Jascha Telaar und ich beim Fitness-Text. Diese Position nennt man Ruhestellung. Das schicke Outfit bekommt man im Studio. Ich werde privat wohl weiterhin darauf verzichten.
Jascha Telaar und ich beim Fitness-Text. Diese Position nennt man Ruhestellung. Das schicke Outfit bekommt man im Studio. Ich werde privat wohl weiterhin darauf verzichten.
Foto: Funke Foto Services
Was wir bereits wissen
Im Fitness-Studio Body Street wird mit Reizstrom trainiert. NRZ-Redakteurin Petra Kuiper hat’s ausprobiert. Ein Selbstversuch mit Muskelkater

Wesel..  Klarer Fall von Selbstüberschätzung. Fitness, habe ich getönt: Kein Problem, schließlich treibe ich ja Sport. Das habe ich nun davon. Es ist Viertel nach elf am Vormittag, und ich stehe mächtig unter Strom. Weil mir teuflisch warm ist, aber vor allem, weil mich Jascha aus Bocholt eingepfercht hat in diese verkabelte Weste nebst Manschetten, in die Elektroden alle paar Sekunden einige Ampere pressen. Nicht viel, aber genug, um mich in Wallung zu bringen. Derart verschnürt wird jede Bewegung zur Kraftanstrengung.
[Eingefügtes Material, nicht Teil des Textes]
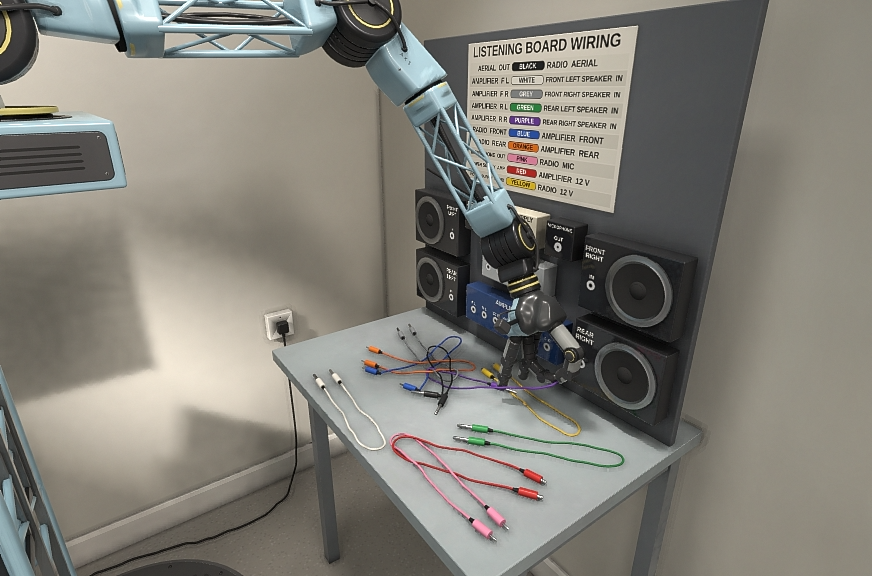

Jascha zeigt die nächste Übung. Wir gehen tief in die Knie, Rücken grade, Arme nach vorn. Jascha umfasst meine Handgelenke. „Und jetzt auseinanderdrücken!“, ruft er. „Nur noch fünf Minuten!“

Wir befinden uns in Wesels neuem Fitnessstudio „Body Street“ gegenüber vom Bahnhof. Vor einigen Wochen haben Alexander Müller und Jascha Telaar hier eröffnet und freuen sich über regen Zulauf. Die Idee, die sie verkaufen, ist neu in der Stadt. Trainiert wird mit Reizstrom. EMS heißt das Verfahren, wobei EMS für Elektromuskelstimulation steht. Auch Astronautik und Sportmedizin sollen es sich zu Nutzen machen.

Soweit die Theorie...

Jascha erklärt. Unsere Muskeln werden auch im normalen Alltag durch bioelektrische Impulse stimuliert. Dieser Effekt wird hier durch Reize von außen verstärkt, führt so zu einer intensiveren Muskelkontraktion. Der Muskel, sagt Jascha, kann ja nicht unterscheiden, ob der Reiz von innen oder außen kommt. Vorteil für den Körper: Die Gelenke machen Pause, die Muskulatur wird schonend aufgebaut. Vorteil für den Sportler: 20 Minuten Training wöchentlich reichen. „Alles andere wäre zuviel, weil die Muskulatur sich regenerieren muss.“

Soweit die Theorie. Mir ist mulmig. Jascha beruhigt mich. Die Stromzufuhr ist so gering, dass sie die Organe niemals erreichen kann. Die Sache ist also denkbar ungefährlich. Ich schaue mich um. Mir fällt auf, wie klein das Studio ist. Es hat Wohnzimmermaße, so dass man quasi im Schaufenster trainiert - zwei Geräte mit Displays, ein Empfang - hinten Umkleiden, Dusche, Toiletten, das war’s. Rund 250 Mitglieder können die vier Bodystreet-Trainer hier insgesamt betreuen. Ich zähle also zu einem exklusiven Kreis.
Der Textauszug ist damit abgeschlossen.